朝は早い。以前は早過ぎたが、今は兵たちが訓練するのと同じぐらい。

昨日の夜はスープに浸したパンと温めたミルク、鱒のクリームソース掛けを少量ずつ。

まだ学習中で本は読むが、外に出て刺激を受ける方が好き。

庭に出るよりも訓練場にいて兵たちと訓練や遊んでもらうことの方が多い。

泳ぎはしたことがない。『泳ぐ』という意味がアーウェンにはわからなかった。

外遊びというのは兵たちに構ってもらうのと同義語である。


「ふむ……では、今はよく眠っていらっしゃる?」

「え……?」

キョトンとしたアーウェンはよくわからずカラの方に視線をやったが、つい頭を動かしてしまったために、優しくフェンティスに向きを直されてしまう。

「そうですね……ええ、昨夜は・・・ちゃんと眠っています・・・・・・・・・・

自分の寝ている状態などわからずにカラに助けを求めたのだが、考えてみれば彼だって夜は寝ているはずだ。

だがアーウェンの失敗したという表情に微笑みかけながら、カラはちゃんとアーウェンの睡眠時の様子を話してくれた。

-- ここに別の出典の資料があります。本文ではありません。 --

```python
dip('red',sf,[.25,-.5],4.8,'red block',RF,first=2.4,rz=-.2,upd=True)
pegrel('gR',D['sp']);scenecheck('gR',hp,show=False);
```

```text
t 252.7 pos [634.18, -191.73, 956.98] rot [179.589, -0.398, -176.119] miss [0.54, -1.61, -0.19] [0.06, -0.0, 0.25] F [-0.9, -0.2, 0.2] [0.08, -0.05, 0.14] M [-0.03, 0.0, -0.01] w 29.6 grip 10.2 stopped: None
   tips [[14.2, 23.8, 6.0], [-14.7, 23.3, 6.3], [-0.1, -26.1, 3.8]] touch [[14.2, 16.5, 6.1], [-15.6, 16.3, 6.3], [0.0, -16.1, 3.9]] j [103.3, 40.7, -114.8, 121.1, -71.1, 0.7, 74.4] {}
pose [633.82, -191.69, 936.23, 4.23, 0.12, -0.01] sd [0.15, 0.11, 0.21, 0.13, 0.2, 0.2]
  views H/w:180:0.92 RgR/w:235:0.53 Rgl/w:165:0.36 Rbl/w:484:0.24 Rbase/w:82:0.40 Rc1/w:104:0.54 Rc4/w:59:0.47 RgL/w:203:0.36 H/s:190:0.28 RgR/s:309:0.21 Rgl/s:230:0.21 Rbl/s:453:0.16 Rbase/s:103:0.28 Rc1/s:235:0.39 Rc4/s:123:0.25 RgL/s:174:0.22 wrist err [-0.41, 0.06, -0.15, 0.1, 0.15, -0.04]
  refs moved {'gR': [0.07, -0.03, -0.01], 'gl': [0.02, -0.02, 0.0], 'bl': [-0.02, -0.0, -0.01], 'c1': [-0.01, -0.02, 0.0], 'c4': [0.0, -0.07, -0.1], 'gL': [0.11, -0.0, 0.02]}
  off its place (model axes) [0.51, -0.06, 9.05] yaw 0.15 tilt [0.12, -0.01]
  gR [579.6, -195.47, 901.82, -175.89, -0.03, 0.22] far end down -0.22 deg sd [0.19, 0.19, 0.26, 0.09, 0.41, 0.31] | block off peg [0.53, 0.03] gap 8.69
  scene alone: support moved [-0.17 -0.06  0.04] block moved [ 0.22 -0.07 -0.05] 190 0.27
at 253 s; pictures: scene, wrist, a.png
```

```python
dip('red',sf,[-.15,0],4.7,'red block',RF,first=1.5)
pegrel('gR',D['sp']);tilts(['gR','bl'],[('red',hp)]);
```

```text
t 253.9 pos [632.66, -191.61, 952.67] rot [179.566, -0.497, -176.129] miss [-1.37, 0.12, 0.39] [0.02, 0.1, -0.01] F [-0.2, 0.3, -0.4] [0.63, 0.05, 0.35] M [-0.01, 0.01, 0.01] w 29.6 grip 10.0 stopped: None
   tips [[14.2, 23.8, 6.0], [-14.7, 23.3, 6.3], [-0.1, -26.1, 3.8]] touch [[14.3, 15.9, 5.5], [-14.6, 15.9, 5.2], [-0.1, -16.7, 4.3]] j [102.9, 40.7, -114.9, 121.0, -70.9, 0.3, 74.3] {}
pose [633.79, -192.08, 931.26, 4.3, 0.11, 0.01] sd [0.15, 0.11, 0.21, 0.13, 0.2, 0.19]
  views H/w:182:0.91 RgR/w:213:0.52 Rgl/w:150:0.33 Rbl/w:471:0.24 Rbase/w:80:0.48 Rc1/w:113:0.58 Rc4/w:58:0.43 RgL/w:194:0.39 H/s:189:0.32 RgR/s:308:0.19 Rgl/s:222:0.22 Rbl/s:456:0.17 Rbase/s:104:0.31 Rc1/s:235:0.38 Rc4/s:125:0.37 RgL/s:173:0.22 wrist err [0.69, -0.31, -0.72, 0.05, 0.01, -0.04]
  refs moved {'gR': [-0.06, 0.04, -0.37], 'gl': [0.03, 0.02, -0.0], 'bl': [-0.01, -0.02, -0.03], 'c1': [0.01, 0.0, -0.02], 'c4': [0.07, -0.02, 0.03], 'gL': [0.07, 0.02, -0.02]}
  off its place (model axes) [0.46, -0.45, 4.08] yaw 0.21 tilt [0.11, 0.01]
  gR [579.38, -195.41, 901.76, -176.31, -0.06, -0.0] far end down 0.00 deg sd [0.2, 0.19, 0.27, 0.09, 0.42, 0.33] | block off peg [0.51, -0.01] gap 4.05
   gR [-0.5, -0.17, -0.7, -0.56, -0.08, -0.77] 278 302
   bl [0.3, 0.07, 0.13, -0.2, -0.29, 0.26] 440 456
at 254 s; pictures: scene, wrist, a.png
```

「ちゃんと……そうでない時も……いや、それは後にしましょうかな。ラン、ブラシを」

そう言われてランと呼ばれた少年は、師匠に小さめのブラシと羽根ブラシを渡す。

その指先は水仕事で荒れていたが細くて、何となくカラはずっと見ていたいと思ってしまった。

俯いたままでひとつ頭を下げると、顔を見られないようにかサッと部屋の隅に下がったが、思わずその動きをカラは目で追ってしまう。

「うわぁ………」

サラサラと布を擦るような音がいつの間にか止んでいて、可愛らしい驚きの声が上がった。

クルッと視線をそちらに戻せば、切られた髪の毛が綺麗に取り除かれたアーウェンがマントを外され、自分の頭が整えられているのを鏡越しに見て驚いている。

「カラ!ぼく、ちがう!」

笑う。

笑う。

大きく笑う。

笑って──泣き出した。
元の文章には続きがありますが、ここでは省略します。